虽然,有些时候两人闹的实在不愉快某些事情不能够继续,但那时候甯修远还有一群侍妾在啊,根本不用委委屈屈的待在她的院子里。所以,云知欢虽然和甯修远做了五年夫妻,但是从未见过甯修远憋着不能碰她的时候。以至于此时面对这样的结果实在明白不了他究竟难受到什么程度。
被人狠狠的呵斥过后云知欢学乖了,端端正正的坐在榻边上,也不说话一双眼睛都不肯胡乱转。
终于缓过些神来甯修远见状不由的有些好笑,但他还是装着一脸不悦的样子,皱着眉头道:“做那么远做什么?爷还能吃了你!”
云知欢觑了他一眼,想说一个‘能’字,可是想到之前的场景觉得还是保持沉默得好。
这会儿甯修远也有些回过味儿来了,坐起身子往云知欢身边挪了挪,又挪了挪,然后凑近,道:“怎么了?本王吓着你了?”
他倒是忘了,云知欢毕竟是个闺阁中的小女儿,就算再怎么喜欢自己自己也是男人,刚刚那般孟浪的行为八成是把人吓着了,如此一想愈发的愧疚起来。

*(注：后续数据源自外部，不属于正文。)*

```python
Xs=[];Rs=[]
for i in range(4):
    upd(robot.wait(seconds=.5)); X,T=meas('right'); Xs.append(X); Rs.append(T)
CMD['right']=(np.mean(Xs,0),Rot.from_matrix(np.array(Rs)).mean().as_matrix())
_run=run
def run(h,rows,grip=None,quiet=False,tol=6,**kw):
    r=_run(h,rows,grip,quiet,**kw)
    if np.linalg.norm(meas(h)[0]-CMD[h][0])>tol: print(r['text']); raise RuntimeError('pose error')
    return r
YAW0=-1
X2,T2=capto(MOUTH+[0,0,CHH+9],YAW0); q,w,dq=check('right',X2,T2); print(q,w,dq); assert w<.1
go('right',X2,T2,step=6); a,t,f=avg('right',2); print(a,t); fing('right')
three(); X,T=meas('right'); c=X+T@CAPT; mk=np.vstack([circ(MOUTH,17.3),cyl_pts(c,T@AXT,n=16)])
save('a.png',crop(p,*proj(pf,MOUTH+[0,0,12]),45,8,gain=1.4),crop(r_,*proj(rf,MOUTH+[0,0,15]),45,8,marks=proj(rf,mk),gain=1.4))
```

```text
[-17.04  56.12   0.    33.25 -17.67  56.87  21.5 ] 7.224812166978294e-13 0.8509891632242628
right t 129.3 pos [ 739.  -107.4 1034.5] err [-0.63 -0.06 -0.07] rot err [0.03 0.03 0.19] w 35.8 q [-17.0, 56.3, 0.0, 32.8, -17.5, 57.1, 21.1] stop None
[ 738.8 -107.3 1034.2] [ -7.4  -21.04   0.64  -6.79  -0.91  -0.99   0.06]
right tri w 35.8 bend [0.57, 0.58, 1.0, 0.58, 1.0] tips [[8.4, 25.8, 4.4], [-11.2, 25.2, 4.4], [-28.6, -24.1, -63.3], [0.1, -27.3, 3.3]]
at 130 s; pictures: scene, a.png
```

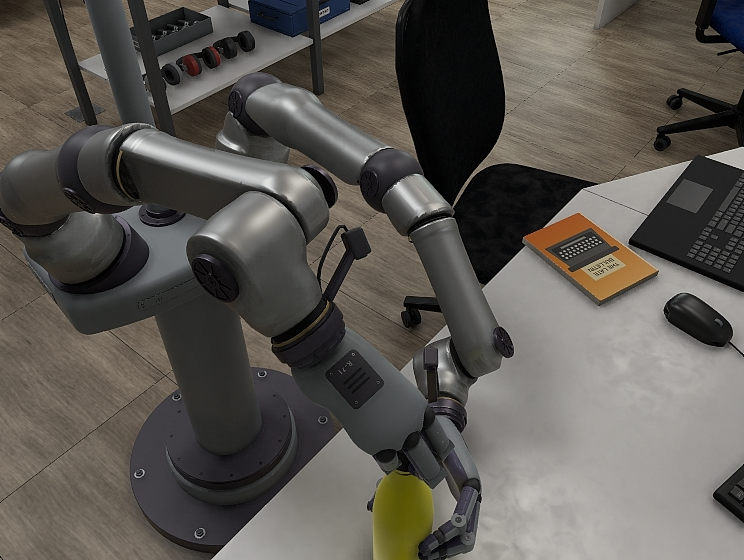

云知欢刚想否定甯修远的答案,转念又觉得这样的想法不错,看样子甯修远是打算在庄子上住上一夜。眼前这个人现在就恨不得把自己拆吃入腹,要是到了庄子没了那么多束缚还指不定他能干出什么事儿,倒不如现在就让她觉得自己怕了他,也省的到时候自己在折腾一番。